Les témoins ont été appelés à témoigner en faveur de Germain Katanga et Mathieu Ngudjolo, qui ont été accusés de crimes de guerre et crimes contre l’humanité commis à Bogoro, un village de la République démocratique du Congo (RDC). En décembre 2012, Ngudjolo a été acquitté de toutes les accusations, et il attend le jugement en appel dans son cas. Germain Katanga est toujours en procès, dans l’attente d’une décision sur les changements potentiels dans les accusations portées contre lui.
Avant de venir témoigner, les témoins avaient été emprisonnés en RDC en attendant des charges liées au conflit. Ils ont donc été incarcérés au Quartier Pénitentiaire de la CPI pendant leur présence à La Haye.
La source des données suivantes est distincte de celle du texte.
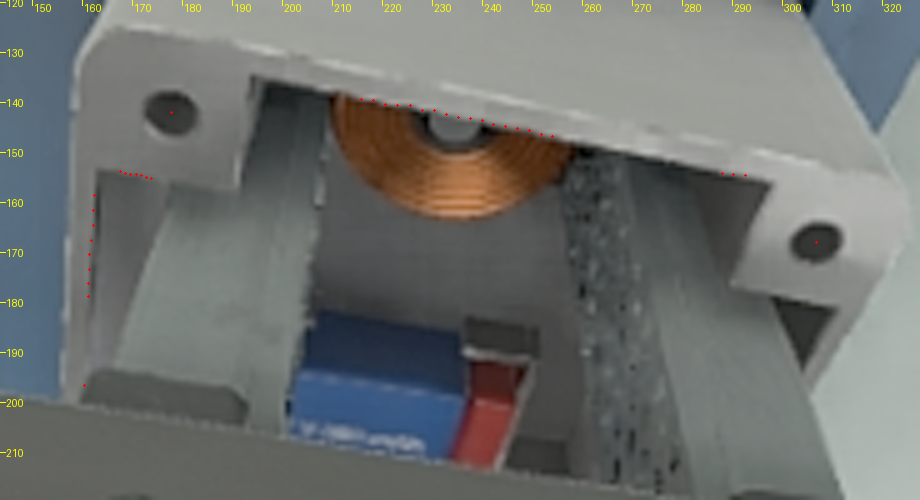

La détention des témoins a créé une foule de complications et donné lieu à maints débats juridiques portant sur la CPI, les juridictions nationales néerlandaises, le gouvernement de la RDC, et la Cour européenne des droits de l’homme. Des appels concernant les demandes d’asile des témoins, qui ont d’abord été rejetés, sont actuellement pendants devant les tribunaux néerlandais chargés des affaires d’immigration. Les autorités néerlandaises ont affirmé à maintes reprises que les témoins doivent rester au Quartier Pénitentiaire de la CPI jusqu’à l’aboutissement de leur procédure d’asile. Les avocats des témoins disent que cela pourrait signifier la détention sans inculpation des témoins pendant plusieurs années. Le gouvernement de la RDC soutient que les témoins auraient dû être retournés à la RDC dès la fin de leur témoignage.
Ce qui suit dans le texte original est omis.